Hock Tan, CEO of Broadcom
Martin H. Simon | Bloomberg | Getty Images
Shares of chipmaker Broadcom fell by just over 8% on Thursday, after the company had lower revenues than expected in the second quarter of 2019, which ended May 5, and reduced revenue guidance.  Here are the key figures for the quarter:
- Earnings: $ 5.21 per share, except some items, against $ 5.16 per share as expected by analysts, according to Refinitiv.
- Revenue: [$ $ 5.52 billion, against $ 5.68 billion as expected by analysts, according to Refinitiv.
Broadcom's revenue increased by 1
Broadcom's largest business segment, semiconductor solutions, produced $ 4.09 billion in revenue, below the $ 4.18 billion FactSet consensus estimate. The Infrastructure Software segment, including contributions from the CA business Broadcom acquired in 2018, reported revenues of $ 1.41 billion, below the $ 1.37 billion FactSet estimate.
In recent weeks, other semiconductor companies have lowered their forecasts after the US government has made efforts to limit Huawei's ability to buy products from US companies.
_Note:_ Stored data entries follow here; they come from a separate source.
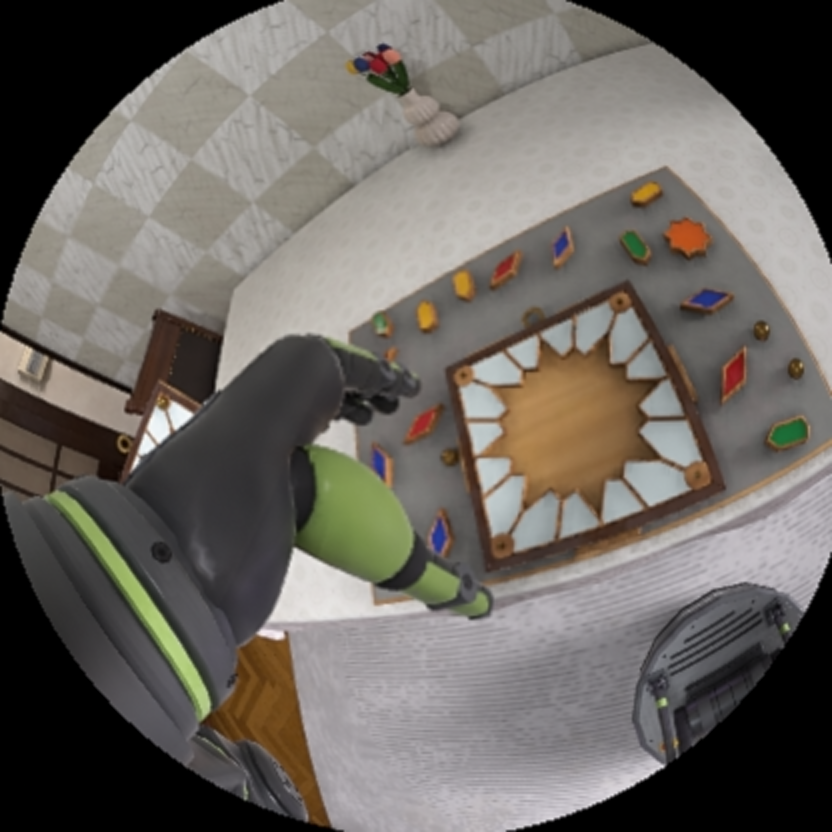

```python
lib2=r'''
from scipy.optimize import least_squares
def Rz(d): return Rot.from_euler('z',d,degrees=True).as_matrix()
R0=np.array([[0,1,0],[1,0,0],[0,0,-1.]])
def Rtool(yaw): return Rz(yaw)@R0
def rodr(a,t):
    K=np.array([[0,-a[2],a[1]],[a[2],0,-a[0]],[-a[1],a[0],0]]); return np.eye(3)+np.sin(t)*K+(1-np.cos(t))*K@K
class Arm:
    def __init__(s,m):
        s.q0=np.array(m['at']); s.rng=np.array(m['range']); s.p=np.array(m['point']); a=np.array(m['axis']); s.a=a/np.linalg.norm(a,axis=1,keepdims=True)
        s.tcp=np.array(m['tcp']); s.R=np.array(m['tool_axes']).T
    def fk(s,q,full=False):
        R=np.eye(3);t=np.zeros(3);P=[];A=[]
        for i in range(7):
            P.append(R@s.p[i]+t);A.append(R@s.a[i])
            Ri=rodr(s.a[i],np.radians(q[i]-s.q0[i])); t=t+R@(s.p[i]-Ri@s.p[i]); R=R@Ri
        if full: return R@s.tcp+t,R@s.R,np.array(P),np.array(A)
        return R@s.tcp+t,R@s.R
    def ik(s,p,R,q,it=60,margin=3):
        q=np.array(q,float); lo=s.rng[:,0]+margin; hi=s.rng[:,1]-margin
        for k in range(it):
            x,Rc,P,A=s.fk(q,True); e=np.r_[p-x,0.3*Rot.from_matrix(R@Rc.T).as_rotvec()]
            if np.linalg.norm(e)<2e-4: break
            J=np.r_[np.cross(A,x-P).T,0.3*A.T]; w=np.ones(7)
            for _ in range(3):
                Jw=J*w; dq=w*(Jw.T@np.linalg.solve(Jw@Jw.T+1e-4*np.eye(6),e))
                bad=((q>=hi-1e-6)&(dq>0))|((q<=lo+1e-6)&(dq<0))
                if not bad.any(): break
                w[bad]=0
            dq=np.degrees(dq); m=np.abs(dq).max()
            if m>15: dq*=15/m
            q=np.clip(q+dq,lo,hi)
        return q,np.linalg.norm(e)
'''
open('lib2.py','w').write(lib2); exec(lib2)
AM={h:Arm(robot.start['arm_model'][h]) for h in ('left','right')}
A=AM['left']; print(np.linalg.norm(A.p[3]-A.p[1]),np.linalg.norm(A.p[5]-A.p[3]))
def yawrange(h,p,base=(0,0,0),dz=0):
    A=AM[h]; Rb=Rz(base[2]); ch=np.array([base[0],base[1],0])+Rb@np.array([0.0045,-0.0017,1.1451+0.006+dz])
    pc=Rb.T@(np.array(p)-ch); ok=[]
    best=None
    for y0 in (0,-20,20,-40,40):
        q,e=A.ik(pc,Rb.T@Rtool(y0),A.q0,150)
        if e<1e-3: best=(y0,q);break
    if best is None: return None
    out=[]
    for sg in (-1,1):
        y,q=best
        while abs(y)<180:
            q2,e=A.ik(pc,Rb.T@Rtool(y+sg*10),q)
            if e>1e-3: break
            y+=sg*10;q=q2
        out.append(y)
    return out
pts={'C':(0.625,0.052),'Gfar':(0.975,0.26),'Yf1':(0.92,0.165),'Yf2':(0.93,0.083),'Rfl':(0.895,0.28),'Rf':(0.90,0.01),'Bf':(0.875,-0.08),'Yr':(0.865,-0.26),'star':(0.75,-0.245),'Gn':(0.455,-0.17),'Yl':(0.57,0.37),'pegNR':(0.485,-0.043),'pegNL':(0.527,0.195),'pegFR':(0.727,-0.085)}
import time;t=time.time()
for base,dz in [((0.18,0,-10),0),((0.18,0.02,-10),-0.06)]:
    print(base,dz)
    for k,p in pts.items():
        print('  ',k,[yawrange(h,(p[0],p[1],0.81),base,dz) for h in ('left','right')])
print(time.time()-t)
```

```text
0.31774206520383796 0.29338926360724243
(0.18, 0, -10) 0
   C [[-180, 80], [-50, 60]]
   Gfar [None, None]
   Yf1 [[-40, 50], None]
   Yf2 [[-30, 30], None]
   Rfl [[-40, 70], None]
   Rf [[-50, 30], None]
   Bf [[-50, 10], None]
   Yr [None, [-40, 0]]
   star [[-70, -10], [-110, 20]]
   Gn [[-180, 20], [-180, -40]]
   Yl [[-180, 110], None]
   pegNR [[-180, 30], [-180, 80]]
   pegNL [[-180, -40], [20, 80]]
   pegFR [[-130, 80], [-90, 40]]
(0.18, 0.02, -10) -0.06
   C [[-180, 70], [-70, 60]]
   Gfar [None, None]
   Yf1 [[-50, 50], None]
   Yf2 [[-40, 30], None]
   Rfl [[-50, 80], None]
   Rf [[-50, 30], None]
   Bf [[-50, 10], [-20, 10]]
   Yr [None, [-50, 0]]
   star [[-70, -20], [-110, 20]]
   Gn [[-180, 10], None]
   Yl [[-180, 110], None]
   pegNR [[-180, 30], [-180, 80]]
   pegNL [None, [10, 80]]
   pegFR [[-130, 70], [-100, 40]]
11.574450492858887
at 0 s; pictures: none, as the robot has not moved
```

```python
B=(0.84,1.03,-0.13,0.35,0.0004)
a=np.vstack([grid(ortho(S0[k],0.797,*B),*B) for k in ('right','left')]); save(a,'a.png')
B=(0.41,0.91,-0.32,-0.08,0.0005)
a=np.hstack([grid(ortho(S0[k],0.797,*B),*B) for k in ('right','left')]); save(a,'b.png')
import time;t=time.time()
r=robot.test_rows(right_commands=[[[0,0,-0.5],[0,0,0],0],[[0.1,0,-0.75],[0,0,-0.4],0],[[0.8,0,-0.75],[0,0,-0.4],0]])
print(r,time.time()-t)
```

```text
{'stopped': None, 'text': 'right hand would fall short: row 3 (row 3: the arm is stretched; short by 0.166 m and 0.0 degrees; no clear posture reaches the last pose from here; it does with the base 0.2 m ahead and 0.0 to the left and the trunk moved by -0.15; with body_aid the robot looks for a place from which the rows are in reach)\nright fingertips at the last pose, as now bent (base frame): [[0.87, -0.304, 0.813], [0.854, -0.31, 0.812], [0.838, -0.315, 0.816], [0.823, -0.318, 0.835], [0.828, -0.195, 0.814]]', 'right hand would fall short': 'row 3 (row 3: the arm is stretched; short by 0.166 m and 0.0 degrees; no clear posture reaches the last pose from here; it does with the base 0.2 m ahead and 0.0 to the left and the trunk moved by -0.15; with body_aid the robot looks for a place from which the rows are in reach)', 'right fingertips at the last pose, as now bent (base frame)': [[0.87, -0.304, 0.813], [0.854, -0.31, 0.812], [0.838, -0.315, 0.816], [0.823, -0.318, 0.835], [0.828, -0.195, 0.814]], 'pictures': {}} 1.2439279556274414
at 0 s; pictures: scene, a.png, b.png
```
Piper Jaffray analysts Harsh Kumar and Matthew Farrell estimate that Huawei represents 3% of Broadcom's revenue of around $ 150 million a quarter in a note distributed to clients on May 24. Analysts lowered their full-year revenues and revenue estimates for Broadcom in the light of blacklisting, which was announced in mid-May.
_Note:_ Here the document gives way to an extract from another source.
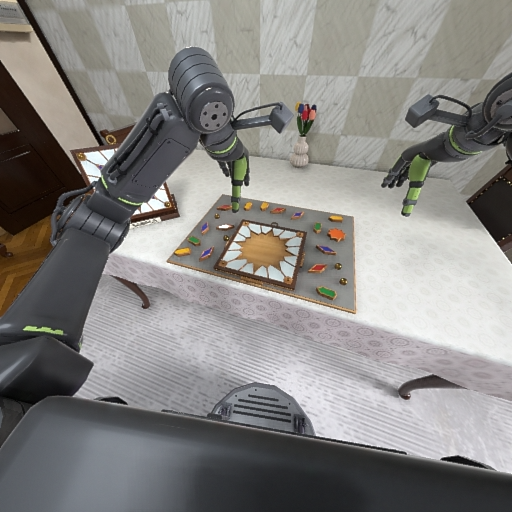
Broadcom lowered its guidance for the entire 2019 fiscal year, saying it now expects to reach $ 22.50 billion in revenue during that period. Consensus among analysts asked by Refinitiv was $ 24.31 billion in revenue for the 2019 fiscal year. In the previous quarter, Broadcom had managed $ 24.50 billion in full-year revenue.
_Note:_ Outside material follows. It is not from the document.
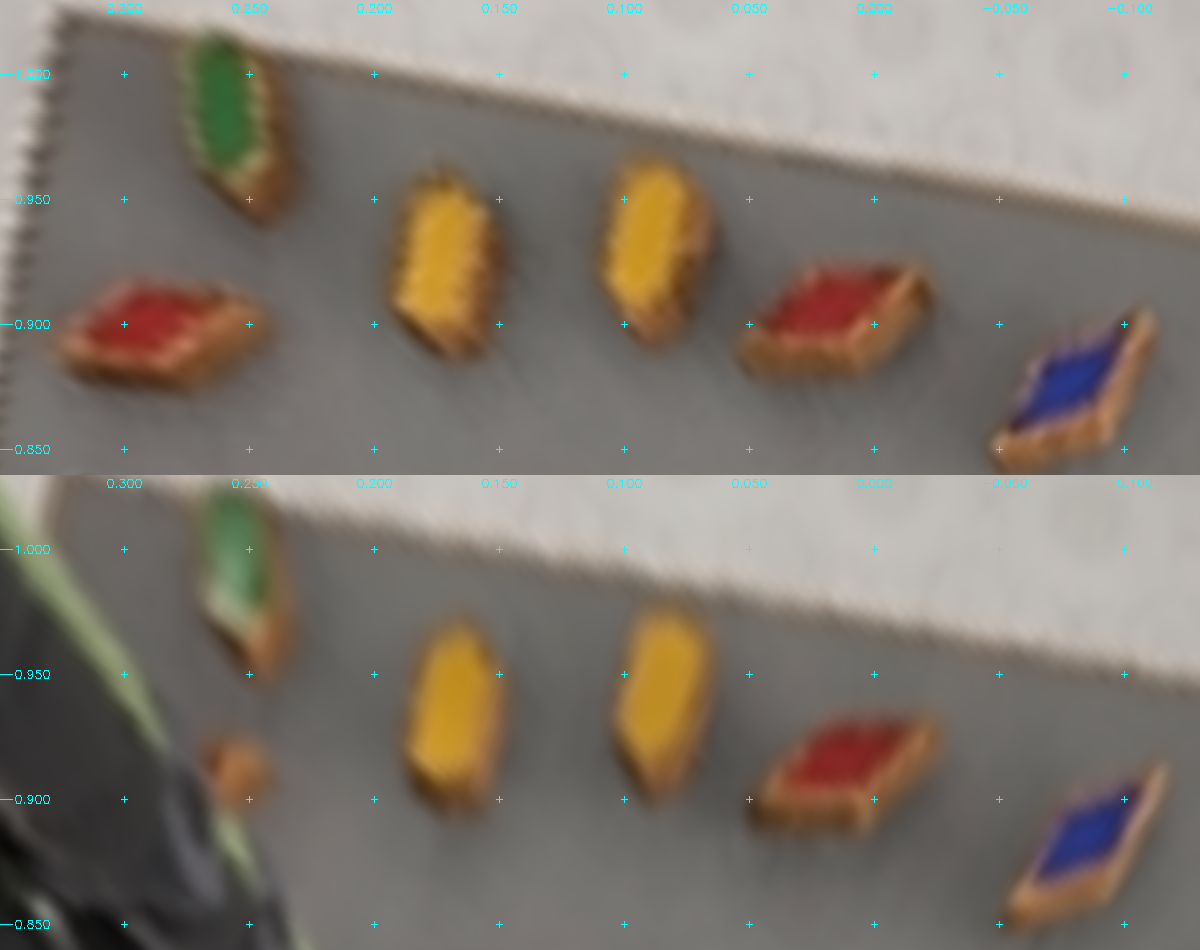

"We are currently seeing a broad decline in the demand environment, which we believe is driven by continued geopolitical uncertainty, as well as the effect of export restrictions on one of our largest customers. As a result, our customers actively reduce inventory levels and we a conservative stance for the rest of the year, "said Broadcom CEO Hock Tan in Thursday's statement.
Tan elaborated on Thursday's conference call with analysts and notes that while last year, Broadcom received around $ 900 million in revenue from Huawei, the issues go beyond the dependence of one company.
"Basic compression of Supply Chain is what drives this reduction more than anything else, and it's broadly based," he said.
The Broadcom share has risen 10% since the beginning of 2019.